The 27 EU members have slowly begun to cut imports of Russian diesel ahead of petroleum product sanctions set to come into force in February 2023. The shift has been some time coming.
In the six months following the initial invasion of Ukraine, EU27 seaborne gasoil/diesel arrivals sourced from Russia averaged 643,000bl/d, higher than the 585,000bl/d seen across the same period a year earlier. For some time, it seemed the EU’s need for gasoil/diesel outweighed the bitter distaste Russia’s illegal invasion had elicited on the continent.
But arrivals have since shown slow downward momentum. October imports finished at 546,000bl/d, above a September low of 510,000bl/d but well-off July’s 700,000bl/d. The coming months may see further downturns.
Europe certainly has a need for middle distillates—as evidenced by low sulphur gasoil crack spreads. Spot cracks are currently at just above $57/bl, more than $40/bl higher than a year ago. The market is clearly indicating a need for more barrels.
But the problem for European refiners is twofold. Firstly, hydrocracking margins have only recently returned to positive territory after months of sky-high hydrogen costs, owing to a gas price squeeze.
Hydrocracking is essential for a refinery trying to maximise diesel production. If gas prices spike again this winter, hydrocrackers will again become unprofitable to run and European refiners will face difficult decisions around how much diesel to produce, especially if optimisation requires heavy hydrocracker usage.

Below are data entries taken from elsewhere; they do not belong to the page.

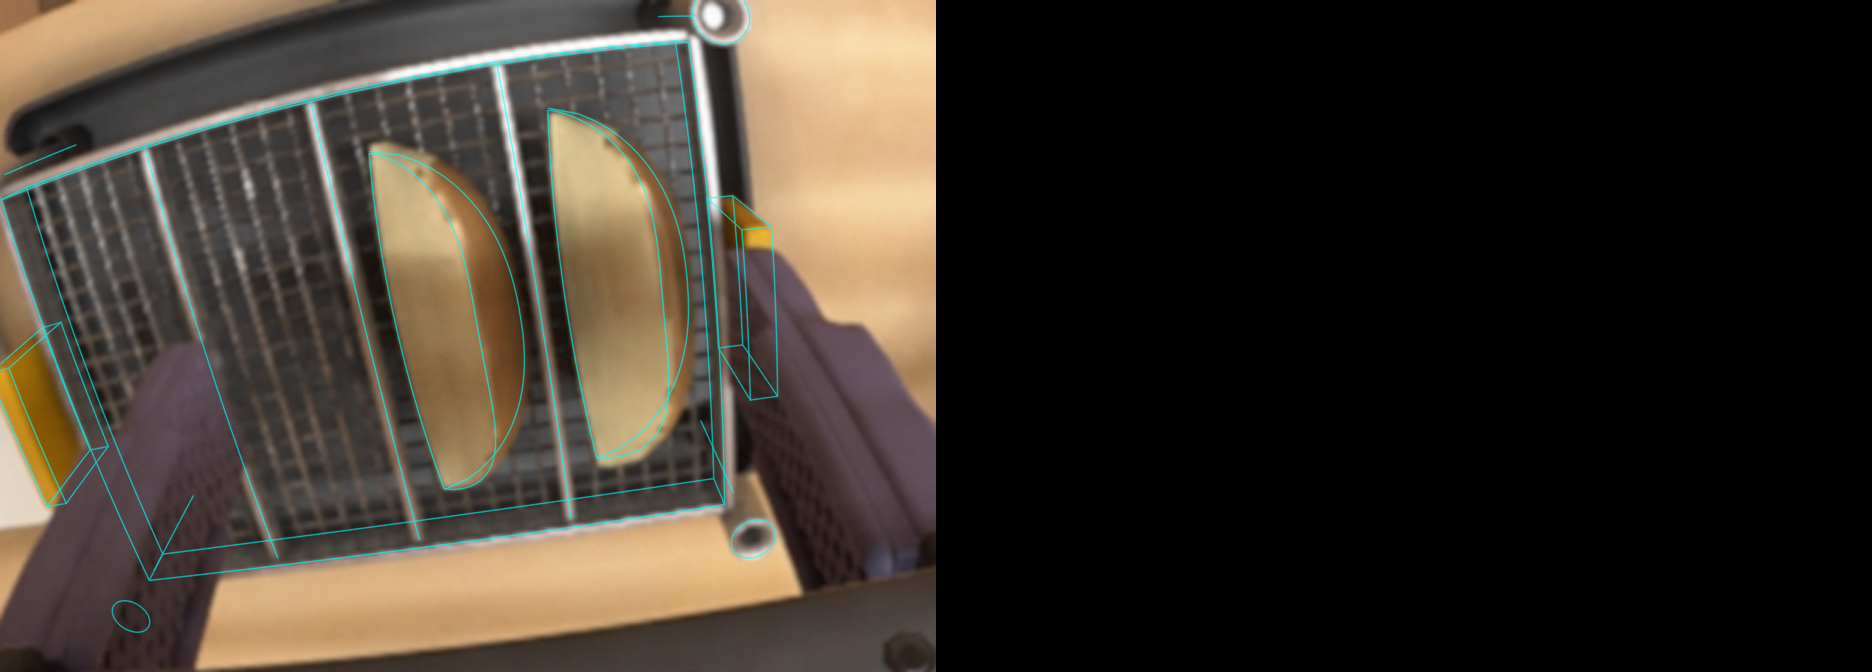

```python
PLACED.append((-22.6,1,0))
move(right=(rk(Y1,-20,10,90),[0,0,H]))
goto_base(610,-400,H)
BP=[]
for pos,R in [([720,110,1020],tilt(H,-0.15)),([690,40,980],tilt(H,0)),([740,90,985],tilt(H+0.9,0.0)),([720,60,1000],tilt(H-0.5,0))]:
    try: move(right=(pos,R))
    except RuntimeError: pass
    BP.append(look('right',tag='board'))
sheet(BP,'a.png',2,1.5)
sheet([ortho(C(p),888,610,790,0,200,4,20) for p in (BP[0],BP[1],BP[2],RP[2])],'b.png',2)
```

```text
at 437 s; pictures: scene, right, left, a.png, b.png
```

Secondly, EU member states’ crude import slates are growing ever lighter as firms restrict purchases of Russian crude—mostly Urals, which is particularly well-suited for diesel/gasoil output. Over the past eight months, EU27 seaborne Russian crude imports have quickly declined, down to just 1mn b/d in October, well off the 1.55mn bl/d 2021 average.

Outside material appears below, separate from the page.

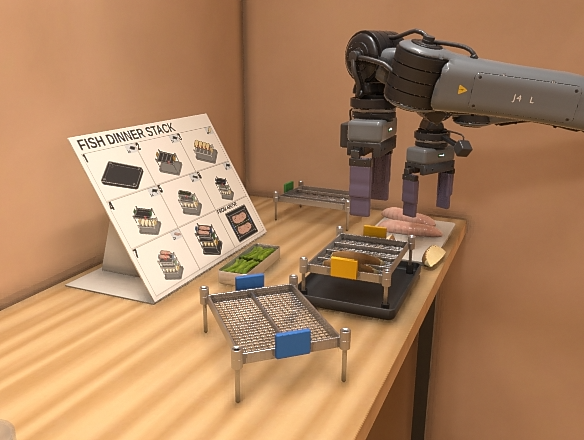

These barrels have been replaced, in part, by lighter, sweeter US grades, which tend to yield more light ends, including gasoline. EU27 oil imports from the US averaged 1.1mn bl/d in March–October, up by more than 300,000bl/d relative to 2021 as a whole. But sourcing grades with a similar API (c.30.6) to Russian grades is proving a more difficult task.
Seaborne imports of non-Russian oil with an API between 29 and 32 have managed only small gains. October’s arrivals averaged 586,000bl/d, just 40,000bl/d above the 2021 average.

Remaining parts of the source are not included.